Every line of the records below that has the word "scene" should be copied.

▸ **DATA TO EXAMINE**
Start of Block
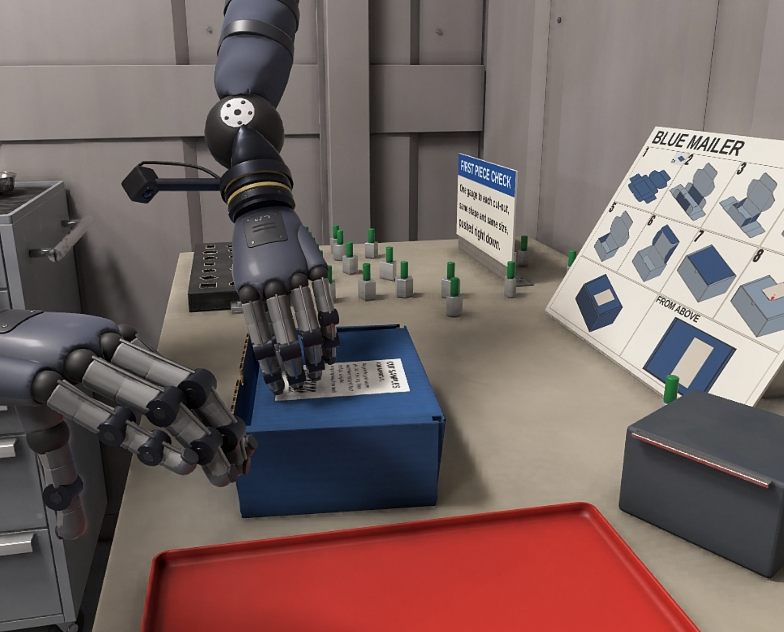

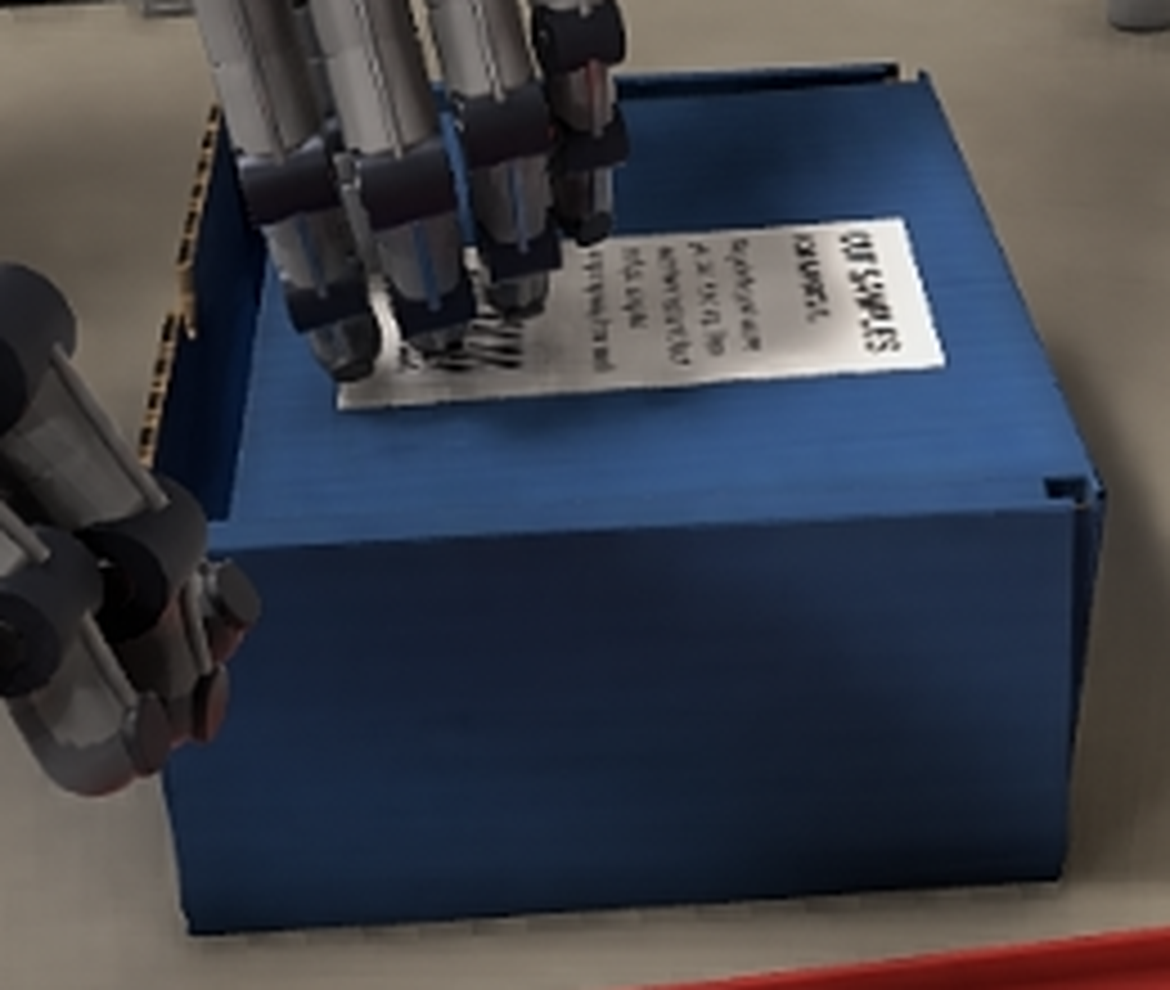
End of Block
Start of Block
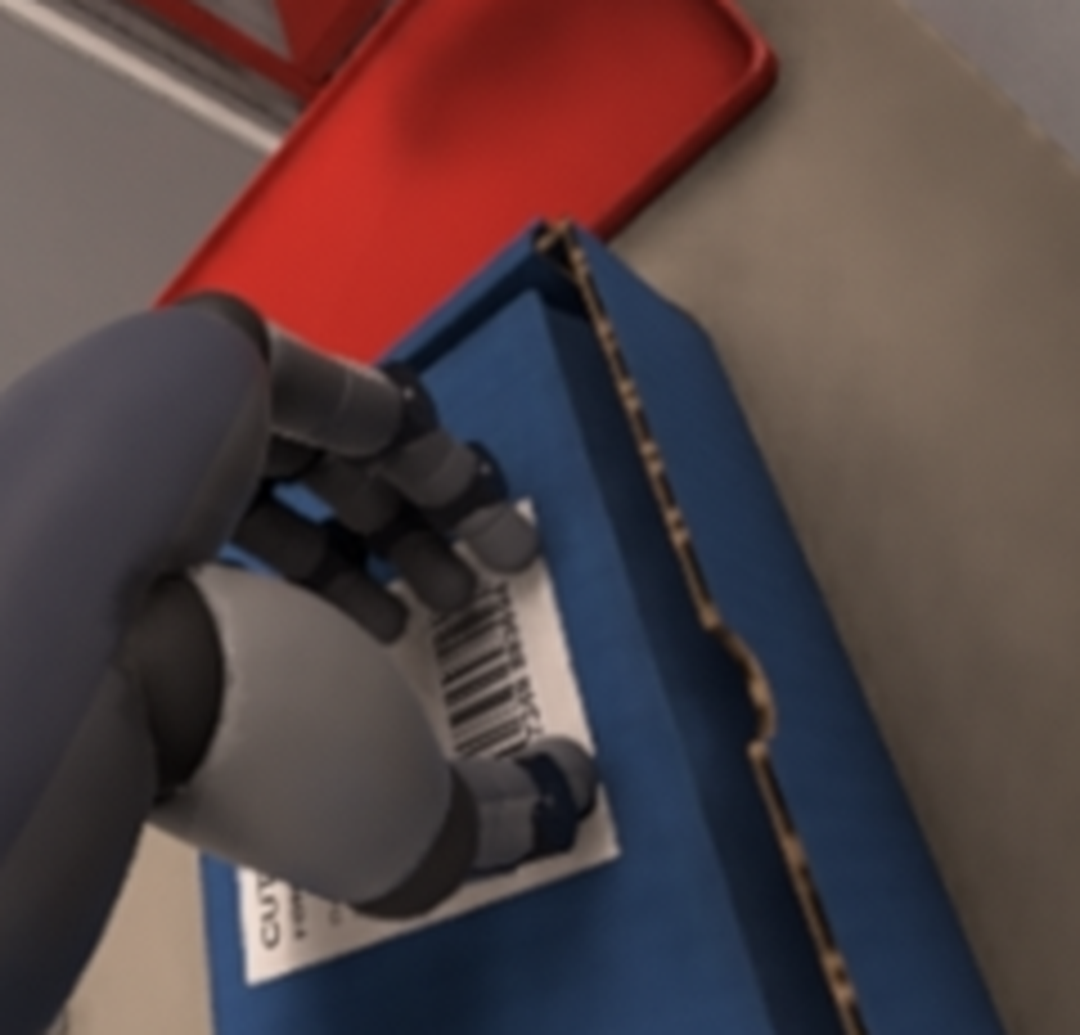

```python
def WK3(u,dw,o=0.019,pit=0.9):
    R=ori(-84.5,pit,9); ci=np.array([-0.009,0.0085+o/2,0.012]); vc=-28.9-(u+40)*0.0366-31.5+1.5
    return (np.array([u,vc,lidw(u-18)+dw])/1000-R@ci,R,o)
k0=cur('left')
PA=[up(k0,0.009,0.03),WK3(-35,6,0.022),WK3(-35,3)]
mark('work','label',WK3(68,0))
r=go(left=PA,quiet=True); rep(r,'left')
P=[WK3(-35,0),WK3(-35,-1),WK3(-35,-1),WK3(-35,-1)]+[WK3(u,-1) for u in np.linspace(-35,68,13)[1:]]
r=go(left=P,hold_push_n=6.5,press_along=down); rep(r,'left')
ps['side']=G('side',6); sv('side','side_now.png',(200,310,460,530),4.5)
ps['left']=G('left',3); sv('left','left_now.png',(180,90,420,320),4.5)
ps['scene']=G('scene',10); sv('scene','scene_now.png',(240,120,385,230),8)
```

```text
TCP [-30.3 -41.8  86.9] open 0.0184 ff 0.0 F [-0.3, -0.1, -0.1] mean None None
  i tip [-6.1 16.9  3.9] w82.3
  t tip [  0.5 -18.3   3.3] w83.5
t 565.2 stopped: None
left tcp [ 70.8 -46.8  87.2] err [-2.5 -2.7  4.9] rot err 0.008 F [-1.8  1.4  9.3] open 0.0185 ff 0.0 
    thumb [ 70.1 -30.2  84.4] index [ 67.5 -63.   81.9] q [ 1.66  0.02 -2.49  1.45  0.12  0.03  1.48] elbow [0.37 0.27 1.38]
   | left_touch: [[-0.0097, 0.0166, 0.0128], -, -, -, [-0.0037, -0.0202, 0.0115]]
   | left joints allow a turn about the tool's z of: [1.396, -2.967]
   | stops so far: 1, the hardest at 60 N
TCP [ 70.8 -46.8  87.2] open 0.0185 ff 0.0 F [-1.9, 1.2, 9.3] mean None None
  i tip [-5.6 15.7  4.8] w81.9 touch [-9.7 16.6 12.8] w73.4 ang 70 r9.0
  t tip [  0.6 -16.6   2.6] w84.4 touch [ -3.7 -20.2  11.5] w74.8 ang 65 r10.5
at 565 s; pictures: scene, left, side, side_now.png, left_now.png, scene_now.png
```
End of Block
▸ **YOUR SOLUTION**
ps['scene']=G('scene',10); sv('scene','scene_now.png',(240,120,385,230),8)
at 565 s; pictures: scene, left, side, side_now.png, left_now.png, scene_now.png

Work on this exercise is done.